La lettre de ''L'Express''

Aveu d'un haut fonctionnaire français, publié dans Le Figaro : la torture est un moyen de gouvernement. FG condamne fermement la torture, sans conditions.
Louis Martin Chauffier vient d'écrire un article où, en termes mesurés, il observe bien simplement que la torture est un moyen de gouvernement en Algérie, puisqu'un Igame la considère officiellement comme telle. Ajoutons que le nom de ce fonctionnaire supérieur est connu depuis longtemps, son action également, et qu'il est toujours en place.
Cet article, ce n'est pas la presse communiste qui le publie, mais le Figaro. Certes, toutes les précautions d'usage entourent l'aveu, et d'abord celle qui consiste à dire : « C'est lui qui a commencé, M'sieur ! » Puis à annoncer rénumération des atrocités dont les rebelles se rendent coupables, pour faire avaler cette petite pilule de vérité : il y a des Français, responsables, chargés de hautes fonctions, qui ont choisi délibérément de pratiquer ou de faire pratiquer la torture.
Il y en aura toujours. Il y en a eu pendant l'occupation au détriment des résistants. Il y en a eu après l'occupation au détriment des collaborateurs. Il y a aussi des éventreurs, des bourreaux d'enfants et des pyromanes.
L'important est de savoir si, oui ou non, on accepte le principe de la torture infligée à un être humain. C'est une question très simple, qui ne souffre aucun commentaire.
Prétendre que le bourreau peut agir parfois dans un accès de légitime colère, c'est ne rien connaître à la torture.
Dans un accès de colère ou de douleur, on peut tuer. On ne torture pas. La torture est une opération qui se mène à froid, et qui conduit celui qui la pratique à la plus haute jouissance. Elle s'accompagne presque tou-
jours d'injures immondes, car elle est obscène comme le plaisir qu'elle déclenche.

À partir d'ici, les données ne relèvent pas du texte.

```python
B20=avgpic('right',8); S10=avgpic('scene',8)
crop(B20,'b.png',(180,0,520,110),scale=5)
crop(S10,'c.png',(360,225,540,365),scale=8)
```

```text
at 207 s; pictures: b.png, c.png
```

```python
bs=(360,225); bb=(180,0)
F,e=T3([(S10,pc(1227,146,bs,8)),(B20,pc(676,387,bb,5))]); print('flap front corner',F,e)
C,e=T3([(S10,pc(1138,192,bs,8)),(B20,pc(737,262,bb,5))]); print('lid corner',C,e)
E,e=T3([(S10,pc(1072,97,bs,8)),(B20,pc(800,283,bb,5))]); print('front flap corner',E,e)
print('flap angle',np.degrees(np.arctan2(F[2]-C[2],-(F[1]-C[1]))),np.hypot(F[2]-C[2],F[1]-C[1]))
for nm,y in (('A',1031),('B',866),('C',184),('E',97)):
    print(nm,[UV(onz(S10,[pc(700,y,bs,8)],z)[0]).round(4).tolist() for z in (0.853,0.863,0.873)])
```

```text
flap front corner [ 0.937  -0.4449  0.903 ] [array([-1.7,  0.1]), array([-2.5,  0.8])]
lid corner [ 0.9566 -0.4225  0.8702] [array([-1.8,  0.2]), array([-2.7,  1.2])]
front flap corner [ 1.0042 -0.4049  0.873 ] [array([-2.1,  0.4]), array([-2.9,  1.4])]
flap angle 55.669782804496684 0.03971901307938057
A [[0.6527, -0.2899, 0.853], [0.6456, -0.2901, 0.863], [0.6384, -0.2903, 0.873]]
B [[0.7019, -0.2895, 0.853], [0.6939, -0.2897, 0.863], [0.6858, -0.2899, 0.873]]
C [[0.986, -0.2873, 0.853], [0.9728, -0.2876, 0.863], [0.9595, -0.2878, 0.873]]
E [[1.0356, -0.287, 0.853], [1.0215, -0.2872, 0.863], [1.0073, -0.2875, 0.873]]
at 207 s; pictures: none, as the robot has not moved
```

J'en appelle à tous ceux qui ont vu d'un peu près ces messieurs de la rue des Saussaies — ou de Montluc, à Lyon, ou du 92, à Clermont. Ont-ils jamais été battus, immergés, asphyxiés, ligotés, par des patriotes allemands indignés qui se disaient : « Je suis en train de venger mon frère et de sauver, en obligeant celui-ci à parler, cent de mes compatriotes » ?
Aux consciences inquiètes qui seraient tentées de répondre : « Je suis contre la torture en général, mais... », il faut dire, parce que c'est vrai : « Il n'y a pas de mais. Si vous n'avez jamais été aux mains d'un bourreau ricanant — car cela les amuse toujours — si vous n'avez jamais vu naître lentement sur le visage d'une femme ou d'un homme la volupté qu'il tire de votre humiliation, de votre souffrance, de votre déchéance, vous ne savez rien de la torture. Pas même ce que vous pourriez faire d'elle, pas davantage ce qu'elle peut faire de vous. »
Torturer est une intense satisfaction que s'accordent certains individus dans des situations données. Nous sommes dans une situation où quelques hommes peuvent en jouir pleinement, au lieu d'être internés dans des hôpitaux psychiatriques, de s'enivrer ou de battre leur femme.
A vous de décider si vous acceptez d'identifier votre pays à ces hommes.
Encore une fois, c'est une question très simple. On ne peut y répondre que par oui ou que par non.